Brandinspektor Anselm Brieger erklärt, dass die Feuerwehr immer dann gerufen werden kann, wenn akute Gefahr für Leib, Leben oder Sachwerte bestehe. Dies sei zum Beispiel dann der Fall, wenn die Haustür zufällt, während Essen auf dem Herd kocht oder das Bügeleisen noch angesteckt ist. Aber auch wenn ein Kleinkind aus Versehen seine Eltern auf dem Balkon aussperrt oder ein Kind alleine in der Wohnung ist, kann die Feuerwehr gerufen werden. „Die häufigsten Fälle, zu denen wir gerufen werden, sind jedoch gestürzte oder vermisste Personen in der Wohnung, die selbst nicht mehr öffnen können“, sagt Brieger. Es komme durchaus vor, dass solch eine Notsituation vorgetäuscht wird, jedoch werde die Angabe im Beisein von Zeugen nach der Türöffnung sofort kontrolliert, so Brieger. „Das heißt: Bei einem angeblich eingeschalteten Herd ist unser erster Weg der in die Küche“, erklärt der Brandinspektor. Ein Missbrauch könne teuer werden, wie der Fall des 31-jährigen Mannes zeige.
Liegt keine Gefahr vor, wenn man sich ausgesperrt hat, ist der Schlüsseldienst für die Türöffnung zustän
„Eine gewöhnliche Türöffnung, bei der die Tür ins Schloss gefallen ist, sollte sich bei einem seriösen Schlüsseldienst in einem finanziellen Rahmen von 100 bis 150 Euro bewegen“, sagt Hans Werner Ziegler, Fachberater der Augsburger Verbraucherzentrale. Bei unseriösen Anbietern hingegen starten die Preise oft erst bei einer Summe von 400 Euro. Es ließen sich dann Kosten für Maschineneinsatz, für
An- und Abfahrt und zusätzliche Sonderzuschläge auf der Rechnung finden. Unseriöse Dienstleister seien darauf aus, das Geld für die Türöffnung sofort abzukassieren, so Ziegler. Es gehe so weit, dass sie bereit sind, die Kundschaft bis zum nächsten Geldautomaten zu fahren. „Oft lassen sie den Kunden gar nicht in die Wohnung, bevor er nicht zahlt“, meint der Fachberater.
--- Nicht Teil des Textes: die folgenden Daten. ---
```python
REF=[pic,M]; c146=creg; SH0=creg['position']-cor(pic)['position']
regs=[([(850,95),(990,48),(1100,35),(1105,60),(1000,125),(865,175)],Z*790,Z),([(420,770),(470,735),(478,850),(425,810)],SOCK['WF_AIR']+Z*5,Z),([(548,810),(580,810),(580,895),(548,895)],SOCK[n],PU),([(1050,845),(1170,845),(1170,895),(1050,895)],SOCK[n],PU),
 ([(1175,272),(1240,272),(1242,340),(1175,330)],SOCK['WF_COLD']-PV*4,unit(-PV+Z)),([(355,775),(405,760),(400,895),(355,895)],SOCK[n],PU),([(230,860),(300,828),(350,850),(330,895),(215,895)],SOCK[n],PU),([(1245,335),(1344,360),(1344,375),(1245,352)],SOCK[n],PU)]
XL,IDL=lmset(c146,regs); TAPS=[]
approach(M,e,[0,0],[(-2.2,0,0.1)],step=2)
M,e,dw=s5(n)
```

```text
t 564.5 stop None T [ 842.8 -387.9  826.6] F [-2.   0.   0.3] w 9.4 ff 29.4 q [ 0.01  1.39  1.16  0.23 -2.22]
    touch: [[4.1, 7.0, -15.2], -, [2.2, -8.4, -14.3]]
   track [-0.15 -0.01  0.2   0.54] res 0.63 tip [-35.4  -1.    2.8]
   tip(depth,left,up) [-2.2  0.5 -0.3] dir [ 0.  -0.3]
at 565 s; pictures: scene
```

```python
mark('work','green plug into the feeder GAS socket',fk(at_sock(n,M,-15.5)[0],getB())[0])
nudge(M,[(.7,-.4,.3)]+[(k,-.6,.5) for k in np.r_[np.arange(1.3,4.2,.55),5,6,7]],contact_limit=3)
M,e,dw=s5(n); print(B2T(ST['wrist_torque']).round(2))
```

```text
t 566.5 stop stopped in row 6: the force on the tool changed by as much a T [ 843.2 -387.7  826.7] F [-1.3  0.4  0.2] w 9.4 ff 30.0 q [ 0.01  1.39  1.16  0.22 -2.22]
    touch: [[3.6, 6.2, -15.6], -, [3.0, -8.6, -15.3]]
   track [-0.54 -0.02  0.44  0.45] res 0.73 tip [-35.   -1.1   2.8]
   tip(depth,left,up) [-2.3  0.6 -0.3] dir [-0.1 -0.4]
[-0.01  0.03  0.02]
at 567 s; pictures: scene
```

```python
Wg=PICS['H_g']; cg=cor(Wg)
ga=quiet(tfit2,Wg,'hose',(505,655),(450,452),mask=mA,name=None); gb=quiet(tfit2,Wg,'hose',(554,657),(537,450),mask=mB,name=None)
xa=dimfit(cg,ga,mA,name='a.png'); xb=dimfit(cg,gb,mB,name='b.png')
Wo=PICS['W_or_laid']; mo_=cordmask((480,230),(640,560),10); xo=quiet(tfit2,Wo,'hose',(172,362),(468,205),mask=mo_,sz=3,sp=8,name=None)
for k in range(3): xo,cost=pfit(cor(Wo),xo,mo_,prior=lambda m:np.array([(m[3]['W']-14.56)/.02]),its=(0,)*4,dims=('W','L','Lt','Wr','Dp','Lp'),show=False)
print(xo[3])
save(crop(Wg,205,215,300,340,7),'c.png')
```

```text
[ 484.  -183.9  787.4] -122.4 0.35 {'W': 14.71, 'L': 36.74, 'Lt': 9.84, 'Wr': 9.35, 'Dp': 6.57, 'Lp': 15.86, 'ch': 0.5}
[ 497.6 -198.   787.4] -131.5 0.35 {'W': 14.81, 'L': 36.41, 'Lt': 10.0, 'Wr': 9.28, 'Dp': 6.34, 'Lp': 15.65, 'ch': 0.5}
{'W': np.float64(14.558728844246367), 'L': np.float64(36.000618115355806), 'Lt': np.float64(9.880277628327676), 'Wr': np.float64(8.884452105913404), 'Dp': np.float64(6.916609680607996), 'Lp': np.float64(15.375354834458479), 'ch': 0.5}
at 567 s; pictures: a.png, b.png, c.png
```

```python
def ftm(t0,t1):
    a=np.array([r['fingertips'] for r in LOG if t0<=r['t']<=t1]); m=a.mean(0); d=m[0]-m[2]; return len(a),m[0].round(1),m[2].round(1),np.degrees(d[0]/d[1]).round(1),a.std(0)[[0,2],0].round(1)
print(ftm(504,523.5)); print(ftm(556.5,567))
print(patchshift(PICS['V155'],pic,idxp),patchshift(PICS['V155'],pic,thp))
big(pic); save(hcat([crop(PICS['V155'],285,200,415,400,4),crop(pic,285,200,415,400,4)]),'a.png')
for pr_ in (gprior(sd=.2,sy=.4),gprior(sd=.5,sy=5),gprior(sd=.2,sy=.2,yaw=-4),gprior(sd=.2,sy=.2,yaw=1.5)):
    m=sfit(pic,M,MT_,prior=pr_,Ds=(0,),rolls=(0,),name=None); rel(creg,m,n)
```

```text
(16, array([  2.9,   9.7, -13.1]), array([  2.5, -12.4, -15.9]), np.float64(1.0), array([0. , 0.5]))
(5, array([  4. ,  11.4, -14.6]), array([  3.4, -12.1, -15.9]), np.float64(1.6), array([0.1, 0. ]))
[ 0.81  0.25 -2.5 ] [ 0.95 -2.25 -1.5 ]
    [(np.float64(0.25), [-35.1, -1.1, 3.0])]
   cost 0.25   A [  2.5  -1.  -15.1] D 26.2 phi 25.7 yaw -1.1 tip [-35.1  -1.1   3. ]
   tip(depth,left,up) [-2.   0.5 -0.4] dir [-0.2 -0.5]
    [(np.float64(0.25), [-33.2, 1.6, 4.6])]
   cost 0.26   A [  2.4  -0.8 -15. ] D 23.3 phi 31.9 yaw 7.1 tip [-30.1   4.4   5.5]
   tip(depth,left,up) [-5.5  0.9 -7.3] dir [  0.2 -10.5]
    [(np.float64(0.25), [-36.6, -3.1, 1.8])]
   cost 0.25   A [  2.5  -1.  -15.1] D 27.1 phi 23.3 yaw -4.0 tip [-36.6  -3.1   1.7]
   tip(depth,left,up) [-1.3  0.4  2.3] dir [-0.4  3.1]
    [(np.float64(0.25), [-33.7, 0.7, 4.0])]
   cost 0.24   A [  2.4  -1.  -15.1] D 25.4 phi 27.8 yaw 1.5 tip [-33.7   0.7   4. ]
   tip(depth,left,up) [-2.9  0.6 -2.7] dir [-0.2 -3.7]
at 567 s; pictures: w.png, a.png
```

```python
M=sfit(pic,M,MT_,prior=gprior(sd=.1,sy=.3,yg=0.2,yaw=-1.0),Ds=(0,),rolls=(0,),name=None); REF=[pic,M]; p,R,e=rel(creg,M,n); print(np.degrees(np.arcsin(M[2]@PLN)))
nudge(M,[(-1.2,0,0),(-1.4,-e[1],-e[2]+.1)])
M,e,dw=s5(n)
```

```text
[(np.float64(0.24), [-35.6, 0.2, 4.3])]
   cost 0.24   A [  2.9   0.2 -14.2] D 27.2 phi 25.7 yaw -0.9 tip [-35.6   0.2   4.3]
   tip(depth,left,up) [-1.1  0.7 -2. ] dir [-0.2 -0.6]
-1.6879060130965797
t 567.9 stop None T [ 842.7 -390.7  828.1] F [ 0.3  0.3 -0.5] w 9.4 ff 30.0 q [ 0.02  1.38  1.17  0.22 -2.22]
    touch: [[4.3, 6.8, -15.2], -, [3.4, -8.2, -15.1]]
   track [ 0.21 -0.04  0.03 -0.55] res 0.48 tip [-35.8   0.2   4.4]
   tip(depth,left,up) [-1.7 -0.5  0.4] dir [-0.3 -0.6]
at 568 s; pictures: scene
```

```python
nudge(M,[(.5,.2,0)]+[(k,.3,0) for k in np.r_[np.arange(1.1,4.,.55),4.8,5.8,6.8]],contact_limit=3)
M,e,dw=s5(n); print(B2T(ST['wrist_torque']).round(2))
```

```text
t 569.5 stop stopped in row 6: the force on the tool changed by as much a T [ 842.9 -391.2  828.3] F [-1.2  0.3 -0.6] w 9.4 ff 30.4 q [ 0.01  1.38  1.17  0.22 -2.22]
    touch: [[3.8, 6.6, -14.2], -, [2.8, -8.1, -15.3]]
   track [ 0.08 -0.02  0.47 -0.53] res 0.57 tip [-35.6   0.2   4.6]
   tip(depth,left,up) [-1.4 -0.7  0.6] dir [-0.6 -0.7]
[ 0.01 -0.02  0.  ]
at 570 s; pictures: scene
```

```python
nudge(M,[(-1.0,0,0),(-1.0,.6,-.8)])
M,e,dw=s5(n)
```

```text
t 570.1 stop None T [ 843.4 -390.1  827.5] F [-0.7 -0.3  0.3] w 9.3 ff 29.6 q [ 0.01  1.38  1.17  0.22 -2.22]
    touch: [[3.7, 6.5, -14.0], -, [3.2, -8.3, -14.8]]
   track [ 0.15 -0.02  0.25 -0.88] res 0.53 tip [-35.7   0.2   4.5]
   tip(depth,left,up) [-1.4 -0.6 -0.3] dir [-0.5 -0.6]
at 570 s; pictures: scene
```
Wenn man sich aus seiner Wohnung
ausgesperrt hat, solle man auf keinen Fall aus Zeitnot den erstbesten Schlüsseldienst beauftragen, rät Ziegler. Im Internet stößt man nach seinen Worten meistens als Erstes auf Anzeigen und lande so schnell in den Fängen von unseriösen Dienstleistern. „Die wirklich seriösen Anbieter stehen viel weiter hinten. Das sind in der Regel ansässige Firmen, die ein eigenes Geschäft oder einen Handwerksbetrieb unterhalten. Dadig. ran erkennt man einen seriösen Schlüsseldienst“, sagt Ziegler. Am besten suche man sich schon im Vorhinein in Ruhe einen seriösen Ansprechpartner und hinterlege die Nummer in seinem Handy, um sie im Fall der Fälle parat zu haben und ruhig zu bleiben.
Wenn man handwerklich geschickt ist, habe man gute Chancen, eine zugefallene Tür mithilfe einer Checkkarte selbst zu öffnen, so der Fachberater. Wohne man im Erdgeschoss, könne man auch versuchen, eine Fensterscheibe so einzuwerfen, dass man Zutritt zu seiner Wohnung bekommt. „Eine Fensterscheibe kann ich für 50 Euro ersetzen, das ist ein Bruchteil davon, was ich bei einem unseriösen Anbieter für eine Türöffnung zahlen würde“, sagt Ziegler.
Falls man doch an einen unseriösen Dienstleiter gerät, sei der beste Schutz, die Barzahlung zu verweigern. Denn sobald man gezahlt hat, wird der Anbieter das Geld nicht mehr freiwillig herausrücken. Und es mache wenig Sinn, wegen 400 Euro einen Anwalt zu beauftragen und vor Gericht zu gehen, da passe das Verhältnis nicht, meint Ziegler. Außerdem ändern unseriöse Anbieter ihre Firmenbezeichnungen in kurzen Abständen, sodass es gut sein kann, dass die Firma bei einer gerichtlichen Verhandlung gar nicht mehr existiert. Ziegler bezweifelt, dass unseriöse Dienstleister bei einer Zahlungsverweigerung gerichtlich dagegen vorgehen würden. Schließlich wüssten sie, dass sie nicht seriös arbeiten und würden mit einer gerichtlichen Klärung ein Risiko eingehen.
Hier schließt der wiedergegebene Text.